People can also submit written comments by mail to: Alice Yeh, Remedial Project Manager, U.S. Environmental Protection Agency, 290 Broadway, N.Y., N.Y. 10007- 1866 or by email to: PassaicLower8MileComments. Region2@epa.gov. For more information, call 212-637-4427.

“High concentrations of dioxin, PCBs and other contaminants in the lower eight miles of the Passaic River are a serious threat to the people who eat fish and crabs from this river,” Enck said. (Catching crabs is prohibited and there are “Do Not Eat” advisories posted for all fish in the lower Passaic.)

“The EPA’s proposed cleanup plan will result in a cleaner river that protects people’s health and increases the productive use of one of New Jersey’s most important natural resources and creates jobs during the cleanup. Doing less is not good enough for this river or the people who live along it,” Enck said.

According to the EPA, the Diamond Alkali plant in Newark that produced Agent Orange and pesticides in the 1960s “generated dioxin that contaminated the land and the river.” An additional 100 or so companies “are potentially responsible for generating and releasing” other pollutants into the river.

The lower 17 miles of the river, running from Newark Bay to the Dundee Dam at Garfield, are part of the Diamond Alkali Superfund site and from 1983 to 2001, extensive cleanup work was done on land at the Diamond Alkali facility and in the streets and homes near it. In 2012, an EPA-approved contractor dredged, treated and removed 40,000 cubic yards of dioxin contaminated sediment from the river near the plant. And in 2013, EPA oversaw dredging of about 16,000 cubic yards of “highly contaminated sediment” from a half-mile stretch of the river along Riverside County Park in Lyndhurst, outside of the lower eight miles. That work is ongoing.

A long-term study of what to do about contaminated sediment in the 17-mile stretch is still being done by a group of about 70 corporate entities known as the Lower Passaic Cooperating Partners Group with EPA oversight.

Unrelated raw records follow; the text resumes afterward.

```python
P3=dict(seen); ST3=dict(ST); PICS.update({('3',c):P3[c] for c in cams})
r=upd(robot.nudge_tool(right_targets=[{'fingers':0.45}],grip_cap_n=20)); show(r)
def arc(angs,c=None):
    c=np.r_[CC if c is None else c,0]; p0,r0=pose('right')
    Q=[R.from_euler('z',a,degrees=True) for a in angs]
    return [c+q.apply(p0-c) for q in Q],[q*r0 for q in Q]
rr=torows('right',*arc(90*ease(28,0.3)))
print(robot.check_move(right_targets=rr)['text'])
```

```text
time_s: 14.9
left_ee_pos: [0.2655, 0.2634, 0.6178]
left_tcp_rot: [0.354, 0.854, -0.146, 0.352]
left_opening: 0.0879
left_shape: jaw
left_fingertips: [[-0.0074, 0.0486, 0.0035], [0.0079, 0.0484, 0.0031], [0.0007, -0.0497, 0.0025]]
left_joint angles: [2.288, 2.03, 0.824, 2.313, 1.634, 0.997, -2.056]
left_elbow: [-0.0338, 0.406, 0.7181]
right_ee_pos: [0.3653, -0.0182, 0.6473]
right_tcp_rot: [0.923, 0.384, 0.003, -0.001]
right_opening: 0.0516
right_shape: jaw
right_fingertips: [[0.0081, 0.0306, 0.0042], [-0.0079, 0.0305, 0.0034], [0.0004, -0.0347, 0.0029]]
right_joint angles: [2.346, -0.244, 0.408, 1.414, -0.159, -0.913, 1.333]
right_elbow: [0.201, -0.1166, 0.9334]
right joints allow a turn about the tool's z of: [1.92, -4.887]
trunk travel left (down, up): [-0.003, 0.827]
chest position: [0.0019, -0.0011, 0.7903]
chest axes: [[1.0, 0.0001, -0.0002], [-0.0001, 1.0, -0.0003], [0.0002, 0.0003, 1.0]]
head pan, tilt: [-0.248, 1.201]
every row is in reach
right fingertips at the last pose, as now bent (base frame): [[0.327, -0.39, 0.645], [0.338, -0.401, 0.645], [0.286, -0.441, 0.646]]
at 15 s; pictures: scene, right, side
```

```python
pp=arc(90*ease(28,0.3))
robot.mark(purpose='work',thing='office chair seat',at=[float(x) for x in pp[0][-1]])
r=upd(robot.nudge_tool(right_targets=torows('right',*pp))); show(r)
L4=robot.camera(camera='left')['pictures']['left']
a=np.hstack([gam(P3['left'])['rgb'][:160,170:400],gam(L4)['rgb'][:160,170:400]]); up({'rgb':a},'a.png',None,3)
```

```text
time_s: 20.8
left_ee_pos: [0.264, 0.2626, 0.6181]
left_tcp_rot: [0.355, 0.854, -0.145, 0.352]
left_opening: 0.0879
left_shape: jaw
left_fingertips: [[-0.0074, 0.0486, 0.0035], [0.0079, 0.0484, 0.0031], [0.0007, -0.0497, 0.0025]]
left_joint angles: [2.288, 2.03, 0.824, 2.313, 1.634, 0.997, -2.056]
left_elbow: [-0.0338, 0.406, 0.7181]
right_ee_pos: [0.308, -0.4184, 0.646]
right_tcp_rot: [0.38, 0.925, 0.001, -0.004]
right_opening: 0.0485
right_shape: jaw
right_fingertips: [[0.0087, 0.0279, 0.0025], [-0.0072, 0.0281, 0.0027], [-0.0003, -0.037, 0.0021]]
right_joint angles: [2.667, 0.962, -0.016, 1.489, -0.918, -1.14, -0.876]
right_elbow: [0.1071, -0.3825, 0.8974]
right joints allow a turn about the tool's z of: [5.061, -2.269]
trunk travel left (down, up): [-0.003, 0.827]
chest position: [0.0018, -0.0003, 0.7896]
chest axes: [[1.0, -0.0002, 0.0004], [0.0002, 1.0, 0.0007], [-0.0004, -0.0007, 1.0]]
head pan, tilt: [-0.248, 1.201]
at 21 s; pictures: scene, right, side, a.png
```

Meanwhile, the EPA is focused on the cleanup of the Passaic’s lower eight miles where “there is an approximately 10-to-15-foot deep reservoir of contaminated fine-grained sediment,” of which 4.3 million cubic yards – enough to fill MetLife Stadium twice – “will be dredged and removed” and a protective cap consisting of stone and two feet of sand and will be placed over the 5.4 million cubic yards of contaminated sediment that would remain on the river bottom.

EPA says the dredging would remove nearly 18 pounds of “highly toxic” dioxin, more than 35,000 pounds of mercury, in excess of 15,000 pounds of PCBs and nearly 2,000 pounds of DDT. The toxic mix would be “prepared for transport by rail for incineration and/or disposal in landfills.” An estimated 7% of the stuff “may require incineration at out-of-state facilities in the U.S. and Canada.”

Along the shore, however, the cap will be “one foot of sand and one foot of materials to support habitat for fish and plants.”

After it has a final cleanup plan in place, EPA will undertake engineering and design work “in the following years.” EPA says it will continue to “pursue agreements to ensure that the cleanup work [being proposed for the lower eight miles] be carried out and paid for by those responsible for the contamination at the site.”